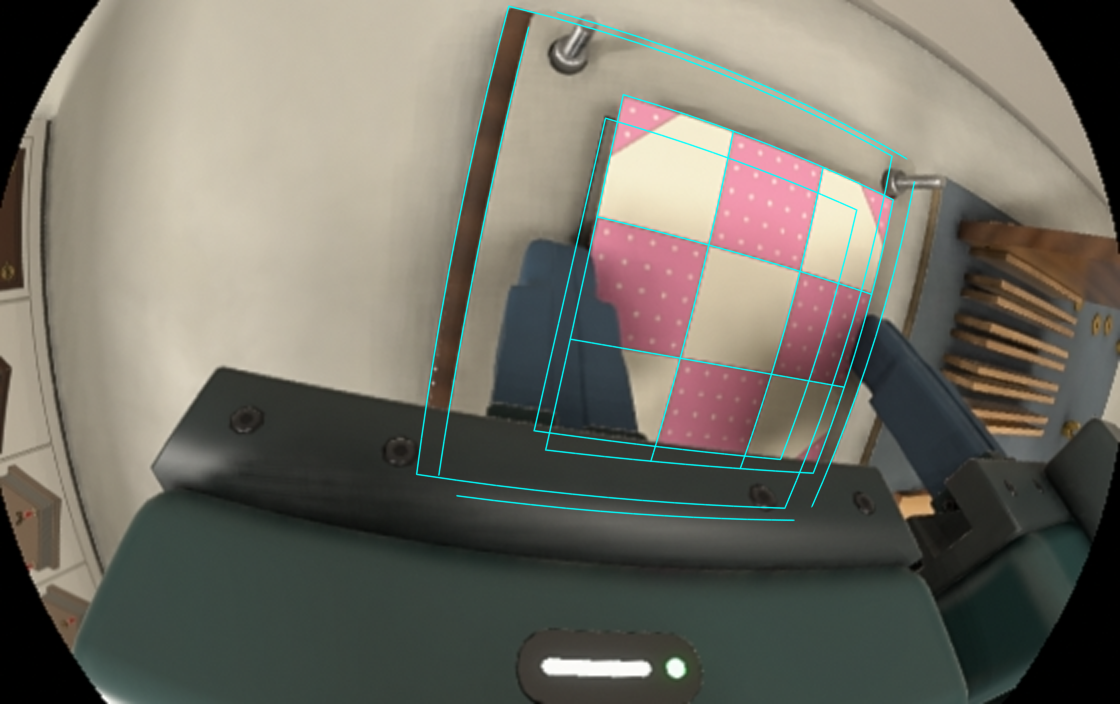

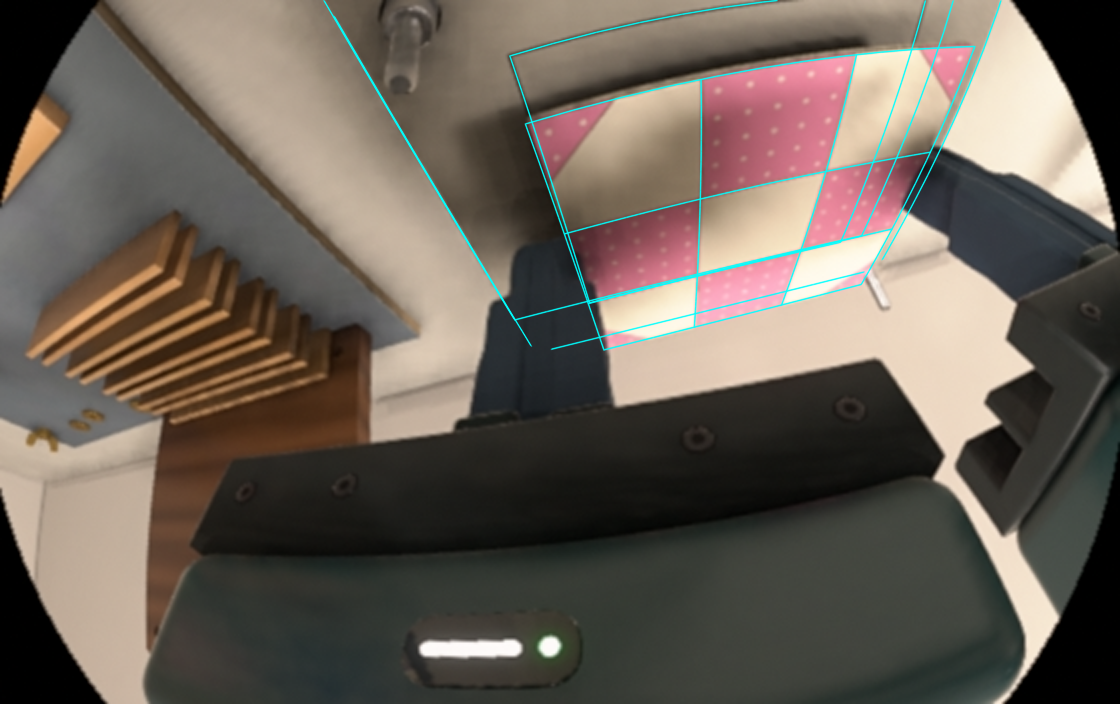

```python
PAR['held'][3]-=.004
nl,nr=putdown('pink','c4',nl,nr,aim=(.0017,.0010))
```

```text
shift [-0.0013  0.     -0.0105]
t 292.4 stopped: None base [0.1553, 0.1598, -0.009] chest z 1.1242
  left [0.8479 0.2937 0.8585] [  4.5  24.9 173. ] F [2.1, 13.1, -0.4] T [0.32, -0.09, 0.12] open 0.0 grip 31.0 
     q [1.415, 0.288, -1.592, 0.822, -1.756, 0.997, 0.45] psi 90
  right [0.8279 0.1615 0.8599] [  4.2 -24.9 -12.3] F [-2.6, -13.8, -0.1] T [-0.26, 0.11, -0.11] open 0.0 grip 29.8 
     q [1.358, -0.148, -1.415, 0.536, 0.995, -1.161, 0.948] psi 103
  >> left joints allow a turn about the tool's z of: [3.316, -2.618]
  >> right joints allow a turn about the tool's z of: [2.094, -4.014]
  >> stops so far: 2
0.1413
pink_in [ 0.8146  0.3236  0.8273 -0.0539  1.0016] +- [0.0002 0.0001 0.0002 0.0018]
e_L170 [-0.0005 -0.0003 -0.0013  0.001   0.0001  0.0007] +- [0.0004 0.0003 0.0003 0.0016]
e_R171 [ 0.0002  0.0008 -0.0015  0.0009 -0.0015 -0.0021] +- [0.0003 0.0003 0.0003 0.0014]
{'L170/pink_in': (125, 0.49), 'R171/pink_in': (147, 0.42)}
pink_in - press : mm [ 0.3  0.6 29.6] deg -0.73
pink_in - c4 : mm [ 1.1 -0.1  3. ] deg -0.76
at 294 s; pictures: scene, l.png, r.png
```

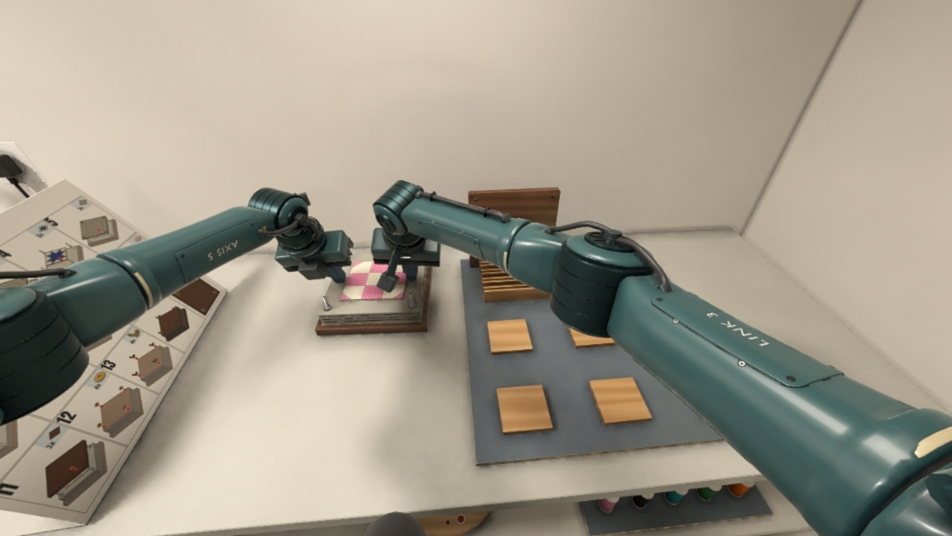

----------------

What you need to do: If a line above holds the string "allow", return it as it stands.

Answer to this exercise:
  >> left joints allow a turn about the tool's z of: [3.316, -2.618]
  >> right joints allow a turn about the tool's z of: [2.094, -4.014]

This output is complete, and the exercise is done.